Saturday, December 19, 2009

This week I listened to

"Dreamland: Contemporary choral riches from the Hyperion catalogue"
Various choirs
Hyperion


This is a cheap sampler I came across by accident on the Hyperion web site (download for only 3 quid), which gave me a chance to check out some composers I wasn't familiar with. Everything's great, here, as you'd expect from any well-chosen Hyperion sampler, and I must definitely explore this repertoire further. Highlights included Morten Lauridsen's chant-inflected "Ave, dulcissima Maria" and the "angel calls" that open Rihards Dubra's "Stetit Angelus".

"Midsummer Night"
Kate Royal; Orchestra of English National Opera/Edward Gardner
EMI


Much as I tend to rely on the various magazines and online sources for advice on what to spend my money on, I know by now that many of the albums that turn out to be my favourites aren't ones that the critics raved about. This one's a good example; reviews were good or better, but it just didn't seem to stand out, at least in the sources I go to. Fr'instance, BBC Music Mag's Michael Scott Rohan called it "something of a mixed bag, often impressive but never quite as overwhelming as it should be". Anyway, I got it, and I'm very glad I got it. Of course, I'm a repertoire person rather than a performer person, and there were several unfamiliar pieces here, all - yes - impressive. If I get round to a final reckoning of my best of the year, this one will be in there.

Frolov: Works for violin and piano
Nicolas Koeckert; Rudolf Joachim Koeckert; Kristina Miller
Naxos


Talk about not judging a CD by its cover. I knew what I was getting, but what would you think? The cover's got a generic and not especially lovely photo of some church; the composer is Igor Alexandrovich Frolov (b. 1937), and the contents are listed as Concert Fantasy; Divertissement; Romance; Spanish Fantasy. Well, the name and date indicate an obscure member of the generation of Russian composers that includes Gubaidulina and Schnittke, but the titles of the works might make you wonder if the date was a typo and Frolov was actually a contemporary of the "Mighty Handful" a century beforehand. Well, either way, you probably wouldn't be expecting to hear an arrangement of Jerome Kern's "Smoke gets in your eyes", but that's the sort of album this is.

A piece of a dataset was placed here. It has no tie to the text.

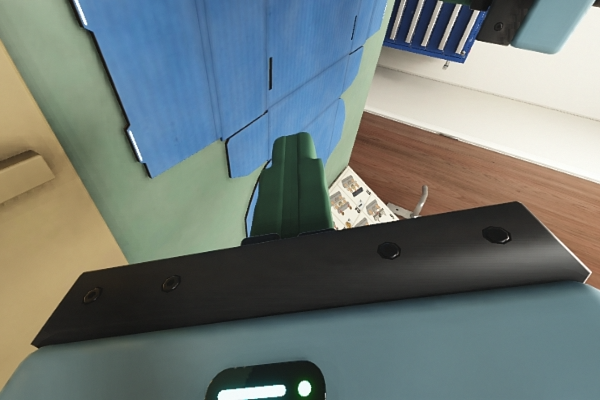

The Concert Fantasy is on Themes from Porgy and Bess; there's also a version of a Scott Joplin rag, and various other jazzy shenanigans. The Divertissement starts off like Bach but soon begins to swing. It's a fun album of light music, in short, and one that deserves a wider audience than just the classical nerds who browse alphabetically through the Naxos display looking for curiosities. Naxos's art director needs a beating.

Smetana: Orchestral works
Janacek Philharmonic Orchestra/Theodore Kuchar
Brilliant


This is a 3-disc set; the one I listened to this week was disc 2, which has the three big symphonic poems Wallenstein's Camp, Hakon Jarl, and Richard III, plus bits of The Bartered Bride as well as three other short pieces - the overture to the puppet-play Doktor Faust and two polkas called The Peasant Woman and To our Girls. Fanfare's much-missed reviewer/nutjob Lynn René Bayley persuaded me to buy it: "This is a recording of very high worth by a conductor of genius". It's certainly a vivid and exciting set (disc 1 is an excellent Ma vlast), and I agree with her enthusiasm for Hakon Jarl in particular.